99 D, 100 F, 101 G, 102 A


This is very basic medical information regarding genetic diseases common to large ethnic
populations. For further information, please refer to the population genetics portion of your
required reading.

103 E
This is an absence of a large section of the dystrophin gene. It is a large deletion.

104 G
The mutation changes the sequence of the mRNA such that appropriate processing of it does not
take place and an intron is included in the final mRNA product.
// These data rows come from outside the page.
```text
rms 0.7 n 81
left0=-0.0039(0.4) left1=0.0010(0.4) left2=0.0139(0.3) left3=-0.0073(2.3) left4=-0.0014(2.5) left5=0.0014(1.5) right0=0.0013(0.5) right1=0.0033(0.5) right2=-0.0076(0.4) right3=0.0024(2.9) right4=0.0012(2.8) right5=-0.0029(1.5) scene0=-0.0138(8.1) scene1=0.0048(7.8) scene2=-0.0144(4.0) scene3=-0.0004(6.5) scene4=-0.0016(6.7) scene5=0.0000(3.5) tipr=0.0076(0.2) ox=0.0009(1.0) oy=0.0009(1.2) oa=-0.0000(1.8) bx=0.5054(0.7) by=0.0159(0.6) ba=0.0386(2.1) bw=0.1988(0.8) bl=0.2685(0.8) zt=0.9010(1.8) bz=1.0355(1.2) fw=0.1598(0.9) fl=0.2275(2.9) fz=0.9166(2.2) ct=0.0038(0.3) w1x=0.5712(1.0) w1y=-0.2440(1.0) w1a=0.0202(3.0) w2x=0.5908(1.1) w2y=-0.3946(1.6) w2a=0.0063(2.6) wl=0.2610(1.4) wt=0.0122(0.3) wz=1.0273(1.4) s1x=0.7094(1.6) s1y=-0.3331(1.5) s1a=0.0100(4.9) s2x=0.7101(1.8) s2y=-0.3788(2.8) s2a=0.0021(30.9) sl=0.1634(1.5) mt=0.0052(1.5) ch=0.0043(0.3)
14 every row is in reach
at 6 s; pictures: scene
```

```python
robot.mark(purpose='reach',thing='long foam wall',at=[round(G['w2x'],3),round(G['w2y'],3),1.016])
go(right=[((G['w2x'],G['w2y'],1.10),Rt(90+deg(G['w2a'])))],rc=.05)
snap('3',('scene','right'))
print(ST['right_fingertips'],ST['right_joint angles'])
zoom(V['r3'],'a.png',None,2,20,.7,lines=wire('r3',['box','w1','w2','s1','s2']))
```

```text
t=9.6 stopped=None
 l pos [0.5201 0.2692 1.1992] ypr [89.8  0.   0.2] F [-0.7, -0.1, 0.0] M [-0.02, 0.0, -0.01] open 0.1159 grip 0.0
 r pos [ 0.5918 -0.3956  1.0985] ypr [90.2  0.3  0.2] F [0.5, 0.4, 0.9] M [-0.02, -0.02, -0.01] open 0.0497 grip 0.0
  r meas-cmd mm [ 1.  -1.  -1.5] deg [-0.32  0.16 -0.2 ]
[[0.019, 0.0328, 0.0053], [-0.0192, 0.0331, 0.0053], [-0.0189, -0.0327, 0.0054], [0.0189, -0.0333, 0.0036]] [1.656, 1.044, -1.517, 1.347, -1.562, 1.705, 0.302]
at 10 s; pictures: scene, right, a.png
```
Normally the introns are spliced
out. Therefore, this is a splicing mutation.

105 F

106 D

107 B

108 A

109 B
This is the definition of clinical heterogeneity. It is different from allelic heterogeneity because it
is identified on a clinical rather than a molecular level. In some conditions, there can be clinical
heterogeneity among persons who all have the same mutation. Clinical heterogeneity does not
automatically imply that there is allelic heterogeneity.

110 C
This is the definition of locus heterogeneity.

111 A
This is the definition of allelic heterogeneity. It is a more molecular definition.

112 D
This is the definition of genetic drift.

113 F
This is the definition of a compound heterozygote.

114 E
This is the definition of founder effect.

115 A
Phenylketonuria (PKU) treated by dietary restriction of protein (specifically the amino acid
phenylalanine) in the diet. There are rare cases of PKU that are responsive to vitamin therapy, but
those are not the norm.
116 C
Gout is treated by administration of allopurinol, a drug which blocks an enzymatic step that
would otherwise lead to an accumulation of uric acid.

117 D
Hemophilia is treated by administration of partially purified coagulation factor VIII, which is the
normal version of the genetically abnormal gene product.

118 B
Methylmalonic acidemia is treated by administration of B12.

119 C
Wilson disease is treated by administration of penicillamine. This acts as a chelator which
increases excretion of stored copper.